Feedback-aided minimum joint movement (FAMJM) scheme for redundant manipulators with simulations and experiments

To keep the minimum joint movement of redundant manipulators over the task duration, a feedback-aided minimum joint movement (FAMJM) scheme is proposed for the redundant robots. The optimal index of the FAMJM scheme, in essence, is to minimize the drift between the instantaneous joint state and the initial joint state, which is subject to the robot forward-kinematics equation, the joint-angle limits and the varying joint-velocity limits. Besides, to improve the accuracy of planning and control, a position-error feedback is incorporated readily into the scheme via a neural-dynamic method. Based on Lyapunov theory, the convergence performance of the feedback-aided scheme is proved.
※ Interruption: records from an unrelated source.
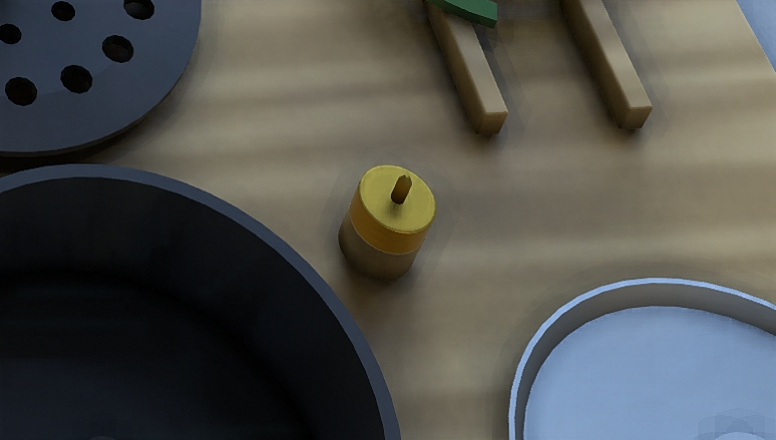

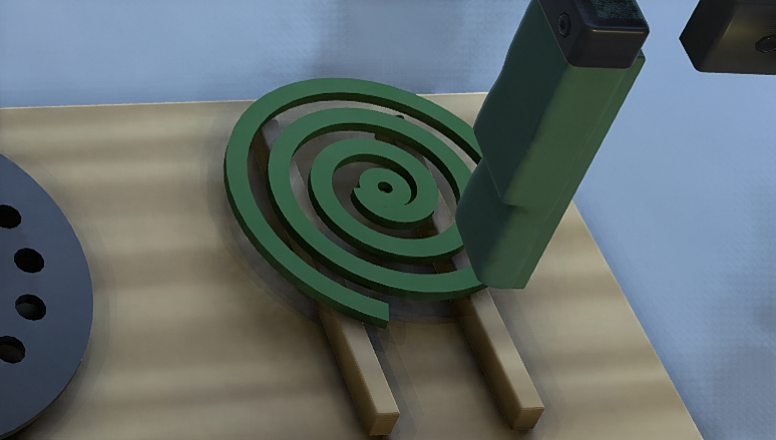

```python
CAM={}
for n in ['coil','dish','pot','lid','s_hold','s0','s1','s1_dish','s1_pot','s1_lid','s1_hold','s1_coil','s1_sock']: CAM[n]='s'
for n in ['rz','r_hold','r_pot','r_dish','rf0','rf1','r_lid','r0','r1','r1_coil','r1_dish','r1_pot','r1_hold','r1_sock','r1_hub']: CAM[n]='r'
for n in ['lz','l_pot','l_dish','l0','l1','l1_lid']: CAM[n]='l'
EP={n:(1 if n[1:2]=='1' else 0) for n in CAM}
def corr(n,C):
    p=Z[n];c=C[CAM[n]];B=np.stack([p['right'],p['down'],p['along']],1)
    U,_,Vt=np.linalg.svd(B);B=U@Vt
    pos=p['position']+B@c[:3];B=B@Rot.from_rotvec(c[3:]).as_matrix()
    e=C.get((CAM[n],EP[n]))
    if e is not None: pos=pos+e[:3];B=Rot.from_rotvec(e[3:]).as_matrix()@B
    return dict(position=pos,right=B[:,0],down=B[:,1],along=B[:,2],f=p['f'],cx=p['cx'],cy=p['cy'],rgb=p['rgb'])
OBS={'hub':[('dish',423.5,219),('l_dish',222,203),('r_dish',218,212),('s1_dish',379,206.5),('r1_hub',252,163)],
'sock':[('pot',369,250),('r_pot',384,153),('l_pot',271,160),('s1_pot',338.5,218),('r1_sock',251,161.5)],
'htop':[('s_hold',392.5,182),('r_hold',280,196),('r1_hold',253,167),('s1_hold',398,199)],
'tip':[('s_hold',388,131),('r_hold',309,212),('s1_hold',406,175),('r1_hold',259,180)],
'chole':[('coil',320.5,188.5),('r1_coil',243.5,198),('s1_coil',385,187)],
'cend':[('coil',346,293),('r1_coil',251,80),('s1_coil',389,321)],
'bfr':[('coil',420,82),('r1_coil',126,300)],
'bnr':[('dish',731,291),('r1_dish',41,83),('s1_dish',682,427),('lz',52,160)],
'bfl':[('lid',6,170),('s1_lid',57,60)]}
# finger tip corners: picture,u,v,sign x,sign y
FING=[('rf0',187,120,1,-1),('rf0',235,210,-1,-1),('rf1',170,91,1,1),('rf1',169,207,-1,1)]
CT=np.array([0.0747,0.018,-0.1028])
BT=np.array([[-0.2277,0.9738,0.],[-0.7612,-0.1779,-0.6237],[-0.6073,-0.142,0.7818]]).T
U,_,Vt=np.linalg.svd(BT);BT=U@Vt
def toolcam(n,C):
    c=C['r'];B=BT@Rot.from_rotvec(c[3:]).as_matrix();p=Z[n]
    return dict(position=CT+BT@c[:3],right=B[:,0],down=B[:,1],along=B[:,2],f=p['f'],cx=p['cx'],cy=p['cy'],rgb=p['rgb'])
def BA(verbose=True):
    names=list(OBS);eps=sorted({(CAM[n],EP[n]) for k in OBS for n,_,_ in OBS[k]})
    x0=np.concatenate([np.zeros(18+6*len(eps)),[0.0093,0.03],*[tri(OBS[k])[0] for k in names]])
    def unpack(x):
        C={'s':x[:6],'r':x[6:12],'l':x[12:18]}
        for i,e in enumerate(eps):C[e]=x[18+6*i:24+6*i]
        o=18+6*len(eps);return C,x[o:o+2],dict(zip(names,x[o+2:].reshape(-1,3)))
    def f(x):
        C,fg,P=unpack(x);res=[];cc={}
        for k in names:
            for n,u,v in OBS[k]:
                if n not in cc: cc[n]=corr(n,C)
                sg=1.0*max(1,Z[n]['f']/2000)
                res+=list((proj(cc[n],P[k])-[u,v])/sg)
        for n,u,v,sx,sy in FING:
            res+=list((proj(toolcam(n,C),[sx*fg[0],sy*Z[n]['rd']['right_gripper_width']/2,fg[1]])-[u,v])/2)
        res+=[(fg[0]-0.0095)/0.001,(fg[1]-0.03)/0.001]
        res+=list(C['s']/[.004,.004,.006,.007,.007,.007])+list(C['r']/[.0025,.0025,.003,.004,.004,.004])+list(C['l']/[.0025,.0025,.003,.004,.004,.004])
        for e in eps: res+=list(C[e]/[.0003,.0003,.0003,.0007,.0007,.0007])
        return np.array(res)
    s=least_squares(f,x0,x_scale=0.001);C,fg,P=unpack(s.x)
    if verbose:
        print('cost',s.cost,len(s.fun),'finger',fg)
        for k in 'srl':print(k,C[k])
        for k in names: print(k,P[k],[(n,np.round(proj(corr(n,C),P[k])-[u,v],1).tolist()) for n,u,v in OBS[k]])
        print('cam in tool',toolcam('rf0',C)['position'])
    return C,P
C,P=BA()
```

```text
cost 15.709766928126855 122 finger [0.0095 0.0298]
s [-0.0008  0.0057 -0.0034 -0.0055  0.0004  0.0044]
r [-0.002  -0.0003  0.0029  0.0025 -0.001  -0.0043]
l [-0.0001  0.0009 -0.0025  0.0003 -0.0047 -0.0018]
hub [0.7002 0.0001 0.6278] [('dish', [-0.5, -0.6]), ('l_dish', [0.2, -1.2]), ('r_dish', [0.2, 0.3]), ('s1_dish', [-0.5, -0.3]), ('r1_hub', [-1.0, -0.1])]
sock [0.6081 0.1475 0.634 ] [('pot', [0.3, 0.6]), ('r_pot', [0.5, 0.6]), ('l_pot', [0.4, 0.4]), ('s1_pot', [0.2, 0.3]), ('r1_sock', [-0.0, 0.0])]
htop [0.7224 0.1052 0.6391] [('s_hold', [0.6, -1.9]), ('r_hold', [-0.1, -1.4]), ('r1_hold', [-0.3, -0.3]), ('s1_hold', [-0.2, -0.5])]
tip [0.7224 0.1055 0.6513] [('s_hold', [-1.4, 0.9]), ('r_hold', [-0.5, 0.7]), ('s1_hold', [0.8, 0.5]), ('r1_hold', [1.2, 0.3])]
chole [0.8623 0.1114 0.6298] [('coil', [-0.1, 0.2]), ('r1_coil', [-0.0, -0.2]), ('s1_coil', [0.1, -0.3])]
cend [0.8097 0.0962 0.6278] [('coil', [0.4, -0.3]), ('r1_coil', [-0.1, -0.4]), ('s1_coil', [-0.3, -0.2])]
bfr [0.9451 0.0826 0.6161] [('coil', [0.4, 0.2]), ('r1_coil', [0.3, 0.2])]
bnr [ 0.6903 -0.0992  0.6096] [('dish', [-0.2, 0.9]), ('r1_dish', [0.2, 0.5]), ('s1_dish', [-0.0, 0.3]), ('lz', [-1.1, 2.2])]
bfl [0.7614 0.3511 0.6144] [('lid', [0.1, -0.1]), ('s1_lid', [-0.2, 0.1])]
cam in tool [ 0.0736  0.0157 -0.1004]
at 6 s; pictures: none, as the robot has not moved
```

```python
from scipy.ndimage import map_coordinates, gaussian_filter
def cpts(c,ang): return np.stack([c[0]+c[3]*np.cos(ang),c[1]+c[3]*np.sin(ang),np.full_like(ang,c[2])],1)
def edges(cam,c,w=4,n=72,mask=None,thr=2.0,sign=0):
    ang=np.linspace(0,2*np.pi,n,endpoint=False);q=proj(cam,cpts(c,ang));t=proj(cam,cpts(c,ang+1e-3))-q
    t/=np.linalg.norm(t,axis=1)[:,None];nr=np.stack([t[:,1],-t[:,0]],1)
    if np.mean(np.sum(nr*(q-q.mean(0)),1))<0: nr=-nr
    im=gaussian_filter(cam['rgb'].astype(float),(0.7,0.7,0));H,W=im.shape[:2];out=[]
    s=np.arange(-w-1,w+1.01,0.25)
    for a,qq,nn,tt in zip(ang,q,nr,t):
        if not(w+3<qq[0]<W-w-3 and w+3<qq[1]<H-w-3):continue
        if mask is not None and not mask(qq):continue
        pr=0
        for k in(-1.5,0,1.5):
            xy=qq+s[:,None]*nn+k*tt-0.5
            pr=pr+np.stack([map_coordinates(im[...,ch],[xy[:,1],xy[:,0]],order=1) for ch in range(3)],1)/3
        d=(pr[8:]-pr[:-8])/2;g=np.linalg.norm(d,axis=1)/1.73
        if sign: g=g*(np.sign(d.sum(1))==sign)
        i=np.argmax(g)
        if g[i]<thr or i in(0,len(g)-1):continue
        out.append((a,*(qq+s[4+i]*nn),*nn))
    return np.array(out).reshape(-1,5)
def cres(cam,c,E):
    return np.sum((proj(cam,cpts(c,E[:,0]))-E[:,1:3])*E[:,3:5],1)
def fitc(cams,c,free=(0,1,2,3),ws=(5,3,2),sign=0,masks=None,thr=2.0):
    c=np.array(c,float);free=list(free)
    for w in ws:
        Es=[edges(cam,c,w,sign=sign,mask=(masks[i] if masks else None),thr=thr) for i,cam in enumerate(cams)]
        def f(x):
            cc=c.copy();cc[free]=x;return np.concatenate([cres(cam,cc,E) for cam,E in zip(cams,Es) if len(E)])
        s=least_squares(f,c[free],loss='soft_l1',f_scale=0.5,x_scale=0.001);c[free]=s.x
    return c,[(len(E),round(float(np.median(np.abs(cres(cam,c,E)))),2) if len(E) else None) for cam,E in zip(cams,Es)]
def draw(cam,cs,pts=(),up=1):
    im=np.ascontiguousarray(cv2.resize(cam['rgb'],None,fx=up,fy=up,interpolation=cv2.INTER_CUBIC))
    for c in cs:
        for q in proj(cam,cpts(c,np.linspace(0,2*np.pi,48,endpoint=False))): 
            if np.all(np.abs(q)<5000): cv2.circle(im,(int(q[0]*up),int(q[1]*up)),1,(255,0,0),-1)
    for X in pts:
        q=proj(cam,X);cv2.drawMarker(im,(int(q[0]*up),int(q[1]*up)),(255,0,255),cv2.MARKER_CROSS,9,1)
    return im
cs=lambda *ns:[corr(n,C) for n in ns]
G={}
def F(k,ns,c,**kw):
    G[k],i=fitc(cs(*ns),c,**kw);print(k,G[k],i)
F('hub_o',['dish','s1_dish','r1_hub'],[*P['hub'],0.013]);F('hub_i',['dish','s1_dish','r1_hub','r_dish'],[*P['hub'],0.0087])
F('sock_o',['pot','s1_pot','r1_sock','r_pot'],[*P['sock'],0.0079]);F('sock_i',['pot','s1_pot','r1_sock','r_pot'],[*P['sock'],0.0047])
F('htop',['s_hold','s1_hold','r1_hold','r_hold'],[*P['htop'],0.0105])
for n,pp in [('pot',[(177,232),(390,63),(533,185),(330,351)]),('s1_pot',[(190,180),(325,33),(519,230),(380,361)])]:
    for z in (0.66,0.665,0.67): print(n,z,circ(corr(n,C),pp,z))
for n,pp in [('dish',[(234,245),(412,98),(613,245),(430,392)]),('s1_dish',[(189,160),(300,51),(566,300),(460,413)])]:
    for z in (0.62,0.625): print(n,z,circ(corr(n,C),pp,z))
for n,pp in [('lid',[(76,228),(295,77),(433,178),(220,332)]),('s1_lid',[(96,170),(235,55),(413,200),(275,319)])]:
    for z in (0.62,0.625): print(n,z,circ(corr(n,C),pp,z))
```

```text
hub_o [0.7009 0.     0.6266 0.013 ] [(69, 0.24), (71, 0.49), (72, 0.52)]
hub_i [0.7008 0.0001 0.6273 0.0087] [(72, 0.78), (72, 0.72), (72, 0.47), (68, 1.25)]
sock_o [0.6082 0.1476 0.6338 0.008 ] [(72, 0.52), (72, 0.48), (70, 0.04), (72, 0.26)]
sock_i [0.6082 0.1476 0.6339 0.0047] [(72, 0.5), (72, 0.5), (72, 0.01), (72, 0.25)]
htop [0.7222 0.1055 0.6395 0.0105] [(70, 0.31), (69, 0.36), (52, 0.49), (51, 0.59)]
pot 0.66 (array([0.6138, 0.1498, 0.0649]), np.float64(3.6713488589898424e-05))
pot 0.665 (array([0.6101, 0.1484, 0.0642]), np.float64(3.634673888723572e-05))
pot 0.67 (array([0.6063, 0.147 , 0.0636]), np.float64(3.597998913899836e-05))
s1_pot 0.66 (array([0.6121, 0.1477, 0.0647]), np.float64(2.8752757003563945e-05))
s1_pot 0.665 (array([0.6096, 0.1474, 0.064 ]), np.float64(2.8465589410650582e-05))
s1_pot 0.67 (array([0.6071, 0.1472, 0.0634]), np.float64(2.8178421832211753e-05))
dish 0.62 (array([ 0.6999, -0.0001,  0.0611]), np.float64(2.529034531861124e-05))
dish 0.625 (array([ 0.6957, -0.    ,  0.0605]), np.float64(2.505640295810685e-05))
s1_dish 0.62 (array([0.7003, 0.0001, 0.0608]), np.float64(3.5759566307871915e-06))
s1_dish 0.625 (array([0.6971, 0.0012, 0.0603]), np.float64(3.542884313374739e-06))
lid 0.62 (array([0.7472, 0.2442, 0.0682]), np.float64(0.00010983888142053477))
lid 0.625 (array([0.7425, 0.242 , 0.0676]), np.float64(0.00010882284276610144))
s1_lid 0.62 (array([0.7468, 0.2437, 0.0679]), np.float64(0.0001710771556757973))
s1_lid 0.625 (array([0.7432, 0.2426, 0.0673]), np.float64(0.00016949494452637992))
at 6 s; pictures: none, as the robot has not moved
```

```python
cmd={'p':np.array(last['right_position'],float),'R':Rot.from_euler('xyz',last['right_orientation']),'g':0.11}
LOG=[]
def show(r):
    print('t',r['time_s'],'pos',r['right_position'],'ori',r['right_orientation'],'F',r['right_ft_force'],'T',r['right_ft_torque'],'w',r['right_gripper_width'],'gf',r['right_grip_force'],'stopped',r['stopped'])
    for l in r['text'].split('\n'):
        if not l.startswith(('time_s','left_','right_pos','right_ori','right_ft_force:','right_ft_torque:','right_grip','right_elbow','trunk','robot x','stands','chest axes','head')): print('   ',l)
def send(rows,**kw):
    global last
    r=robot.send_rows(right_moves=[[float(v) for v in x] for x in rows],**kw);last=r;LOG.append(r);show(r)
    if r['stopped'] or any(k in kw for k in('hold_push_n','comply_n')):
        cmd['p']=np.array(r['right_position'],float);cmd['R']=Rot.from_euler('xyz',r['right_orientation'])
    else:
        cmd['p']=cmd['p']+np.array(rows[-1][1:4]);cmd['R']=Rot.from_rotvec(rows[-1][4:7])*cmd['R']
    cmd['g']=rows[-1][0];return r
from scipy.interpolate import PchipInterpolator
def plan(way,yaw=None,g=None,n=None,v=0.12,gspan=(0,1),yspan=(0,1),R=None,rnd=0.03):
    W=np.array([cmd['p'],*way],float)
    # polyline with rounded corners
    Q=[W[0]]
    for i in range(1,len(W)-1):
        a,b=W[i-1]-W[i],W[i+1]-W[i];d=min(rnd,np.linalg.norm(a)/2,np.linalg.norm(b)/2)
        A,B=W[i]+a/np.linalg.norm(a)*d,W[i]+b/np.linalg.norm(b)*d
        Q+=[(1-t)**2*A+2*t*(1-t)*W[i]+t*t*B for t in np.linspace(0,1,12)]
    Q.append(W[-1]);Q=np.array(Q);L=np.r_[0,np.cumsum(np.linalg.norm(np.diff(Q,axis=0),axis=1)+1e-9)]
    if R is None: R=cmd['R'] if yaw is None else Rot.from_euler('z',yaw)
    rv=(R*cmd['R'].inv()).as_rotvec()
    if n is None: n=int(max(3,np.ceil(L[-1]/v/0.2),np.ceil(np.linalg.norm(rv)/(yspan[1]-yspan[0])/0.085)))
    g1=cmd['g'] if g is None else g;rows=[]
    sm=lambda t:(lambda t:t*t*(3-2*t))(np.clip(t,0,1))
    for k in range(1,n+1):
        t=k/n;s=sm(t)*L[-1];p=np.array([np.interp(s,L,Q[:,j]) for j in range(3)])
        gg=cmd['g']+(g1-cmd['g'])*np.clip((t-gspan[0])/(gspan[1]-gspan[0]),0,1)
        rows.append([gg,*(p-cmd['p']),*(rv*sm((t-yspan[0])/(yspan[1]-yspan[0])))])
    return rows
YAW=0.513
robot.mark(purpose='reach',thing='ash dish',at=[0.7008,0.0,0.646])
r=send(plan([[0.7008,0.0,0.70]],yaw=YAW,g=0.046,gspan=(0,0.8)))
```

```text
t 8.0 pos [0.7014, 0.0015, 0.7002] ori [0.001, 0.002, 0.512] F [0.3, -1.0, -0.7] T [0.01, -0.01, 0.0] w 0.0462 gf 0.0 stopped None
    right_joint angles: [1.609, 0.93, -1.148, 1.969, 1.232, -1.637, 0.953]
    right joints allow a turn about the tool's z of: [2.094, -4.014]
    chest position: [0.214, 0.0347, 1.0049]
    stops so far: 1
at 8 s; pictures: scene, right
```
The FAMJM scheme is then reformulated and unified as a quadratic program (QP) subject to an equality constraint and a bound constraint, which is solved by a discrete-time QP solver. Furthermore, this FAMJM scheme is simulated and implemented on an actual planar six degrees-of-freedom (6-DOF) push-rod joint (PRJ) manipulator to write English letters, i.e., to track “M” and “P” shaped paths. Simulation and experiment results verify the efficacy and accuracy of the FAMJM scheme and its corresponding QP solver. Moreover, this work shows an interesting trend that is becoming more and more important in the field of automatic control and robotics; i.e., to combine planning and reactive control methodologically and systematically, in view of the real-time requirement and the possibility that unexpected events arise from time to time.